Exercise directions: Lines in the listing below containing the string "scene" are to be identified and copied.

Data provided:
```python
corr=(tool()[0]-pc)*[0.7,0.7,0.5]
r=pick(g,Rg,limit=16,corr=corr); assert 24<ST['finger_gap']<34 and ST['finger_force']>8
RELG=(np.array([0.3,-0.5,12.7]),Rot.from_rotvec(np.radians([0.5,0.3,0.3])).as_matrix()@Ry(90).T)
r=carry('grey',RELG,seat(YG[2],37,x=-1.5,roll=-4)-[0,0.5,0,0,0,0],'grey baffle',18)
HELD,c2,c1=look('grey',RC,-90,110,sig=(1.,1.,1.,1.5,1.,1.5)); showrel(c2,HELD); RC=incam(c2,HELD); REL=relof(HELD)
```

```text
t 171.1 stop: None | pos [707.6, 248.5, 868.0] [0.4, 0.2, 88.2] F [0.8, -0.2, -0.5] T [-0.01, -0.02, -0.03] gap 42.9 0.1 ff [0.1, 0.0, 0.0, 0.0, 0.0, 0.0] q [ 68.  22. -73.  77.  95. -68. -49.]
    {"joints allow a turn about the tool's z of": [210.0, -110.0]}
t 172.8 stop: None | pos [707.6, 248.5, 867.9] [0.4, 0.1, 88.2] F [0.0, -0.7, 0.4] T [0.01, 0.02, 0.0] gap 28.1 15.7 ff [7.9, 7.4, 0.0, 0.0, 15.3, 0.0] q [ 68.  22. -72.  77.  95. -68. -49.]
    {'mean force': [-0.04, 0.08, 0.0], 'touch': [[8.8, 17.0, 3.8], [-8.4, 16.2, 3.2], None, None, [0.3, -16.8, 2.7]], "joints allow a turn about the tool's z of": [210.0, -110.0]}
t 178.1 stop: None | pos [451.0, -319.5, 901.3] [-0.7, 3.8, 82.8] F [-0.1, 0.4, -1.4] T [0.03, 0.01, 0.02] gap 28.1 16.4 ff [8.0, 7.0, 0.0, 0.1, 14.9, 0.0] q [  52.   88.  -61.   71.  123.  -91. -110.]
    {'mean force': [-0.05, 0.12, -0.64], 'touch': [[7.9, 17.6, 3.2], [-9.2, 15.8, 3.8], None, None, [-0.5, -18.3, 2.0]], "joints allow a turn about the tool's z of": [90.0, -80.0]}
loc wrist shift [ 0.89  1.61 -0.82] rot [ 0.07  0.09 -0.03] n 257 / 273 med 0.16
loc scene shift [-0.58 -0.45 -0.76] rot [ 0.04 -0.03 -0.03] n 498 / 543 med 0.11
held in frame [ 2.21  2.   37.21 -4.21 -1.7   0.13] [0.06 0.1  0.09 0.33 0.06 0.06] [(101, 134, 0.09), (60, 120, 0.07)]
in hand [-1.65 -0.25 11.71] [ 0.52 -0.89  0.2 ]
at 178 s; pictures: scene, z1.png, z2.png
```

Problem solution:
loc scene shift [-0.58 -0.45 -0.76] rot [ 0.04 -0.03 -0.03] n 498 / 543 med 0.11
at 178 s; pictures: scene, z1.png, z2.png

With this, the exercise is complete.